Hi, currently I am trying to get the gradient of the neural network in terms of input (hoping to find the optimal input from the trained model). I have read some posts, such as [How to get "image gradient" in PyTorch?], which pointed out ‘requires_grad = True’ would automatically store the gradient and the gradient can be seen from ‘.grad’ field. However, my problem is a little different from their setting.
First, I need to train the neural network based on the given input datasets. Once the parameters of the network are determined, then I load the trained model to calcualte the gradient with respect to input (32 features), part of the codes are shown as follows:
model = Net()
model.load_state_dict(torch.load('model.pkl'))
bat_size = 3
loss_func = torch.nn.MSELoss() # mean squared error
n_items = len(training_x)
batches_per_epoch = n_items // bat_size
gradient_input = np.zeros(32)
for b in range(batches_per_epoch):
curr_bat = np.random.choice(n_items, bat_size, replace=False)

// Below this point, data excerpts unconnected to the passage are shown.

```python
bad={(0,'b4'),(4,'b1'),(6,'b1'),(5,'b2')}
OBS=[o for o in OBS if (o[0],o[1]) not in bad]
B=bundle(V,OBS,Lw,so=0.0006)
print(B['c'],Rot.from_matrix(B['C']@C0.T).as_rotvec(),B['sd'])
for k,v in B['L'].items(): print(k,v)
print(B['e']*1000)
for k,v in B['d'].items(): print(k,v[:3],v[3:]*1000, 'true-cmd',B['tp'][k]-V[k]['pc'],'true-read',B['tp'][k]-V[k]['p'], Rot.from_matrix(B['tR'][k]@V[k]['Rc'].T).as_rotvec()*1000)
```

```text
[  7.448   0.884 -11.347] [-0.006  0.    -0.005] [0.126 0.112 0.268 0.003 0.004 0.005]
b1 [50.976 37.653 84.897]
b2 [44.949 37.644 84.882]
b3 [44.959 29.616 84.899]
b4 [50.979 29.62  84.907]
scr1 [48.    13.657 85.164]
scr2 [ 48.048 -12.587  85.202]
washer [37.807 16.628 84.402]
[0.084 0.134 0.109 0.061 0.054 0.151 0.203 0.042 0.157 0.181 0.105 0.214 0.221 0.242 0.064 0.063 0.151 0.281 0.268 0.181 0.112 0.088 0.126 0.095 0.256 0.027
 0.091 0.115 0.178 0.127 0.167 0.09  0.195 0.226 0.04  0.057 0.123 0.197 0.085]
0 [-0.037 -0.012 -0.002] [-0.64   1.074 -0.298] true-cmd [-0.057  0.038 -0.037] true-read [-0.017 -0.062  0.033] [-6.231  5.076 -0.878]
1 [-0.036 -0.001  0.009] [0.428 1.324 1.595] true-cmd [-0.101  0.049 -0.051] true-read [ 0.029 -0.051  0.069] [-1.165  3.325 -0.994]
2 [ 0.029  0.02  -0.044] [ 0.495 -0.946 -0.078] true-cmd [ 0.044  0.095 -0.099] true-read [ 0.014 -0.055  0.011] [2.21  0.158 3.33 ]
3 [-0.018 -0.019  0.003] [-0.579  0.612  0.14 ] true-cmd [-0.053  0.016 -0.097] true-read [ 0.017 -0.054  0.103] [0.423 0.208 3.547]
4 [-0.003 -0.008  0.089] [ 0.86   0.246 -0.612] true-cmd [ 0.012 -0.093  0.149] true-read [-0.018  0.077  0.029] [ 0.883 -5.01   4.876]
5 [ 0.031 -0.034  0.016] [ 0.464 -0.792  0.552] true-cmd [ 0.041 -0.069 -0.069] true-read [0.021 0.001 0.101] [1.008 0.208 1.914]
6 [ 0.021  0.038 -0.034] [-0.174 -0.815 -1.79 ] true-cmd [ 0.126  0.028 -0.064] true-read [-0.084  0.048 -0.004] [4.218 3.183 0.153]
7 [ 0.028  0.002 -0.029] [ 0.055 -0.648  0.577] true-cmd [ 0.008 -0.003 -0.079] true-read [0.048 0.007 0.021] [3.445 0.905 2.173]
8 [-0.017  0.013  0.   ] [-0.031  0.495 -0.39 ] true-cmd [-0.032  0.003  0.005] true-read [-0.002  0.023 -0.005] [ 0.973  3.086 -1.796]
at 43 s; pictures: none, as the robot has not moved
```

X = torch.Tensor(training_x[curr_bat])
X.requires_grad_(True)
Y = torch.Tensor(training_y[curr_bat]).view(bat_size,1)
print(X.grad) ## print None
oupt = model(X)
loss_obj = loss_func(oupt, Y)
loss_obj.backward()
print(X.grad) ## it gives me all zeros?
gradient_input = np.add(np.mean(X.grad.numpy(), axis = 0), gradient_input) ## get the average of gradient of all training samples.
where the ‘Net()’ is a neural network structure defined as:
class Net(torch.nn.Module):
def __init__(self):
super(Net, self).__init__()
self.hid1 = torch.nn.Linear(32, 20)
self.hid2 = torch.nn.Linear(20, 10)
self.oupt = torch.nn.Linear(10, 1)
torch.nn.init.xavier_uniform_(self.hid1.weight) # glorot
torch.nn.init.zeros_(self.hid1.bias)
torch.nn.init.xavier_uniform_(self.hid2.weight)
torch.nn.init.zeros_(self.hid2.bias)
torch.nn.init.xavier_uniform_(self.oupt.weight)
torch.nn.init.zeros_(self.oupt.bias)
def forward(self, x):
z = torch.tanh(self.hid1(x))
z = torch.tanh(self.hid2(z))
z = self.oupt(z) # no activation, aka Identity()
return z
When I run my codes, it gives me no errors, but the X.grad are always zeros.
I would really appreciate if someone could give me some suggestions on debugging this issue.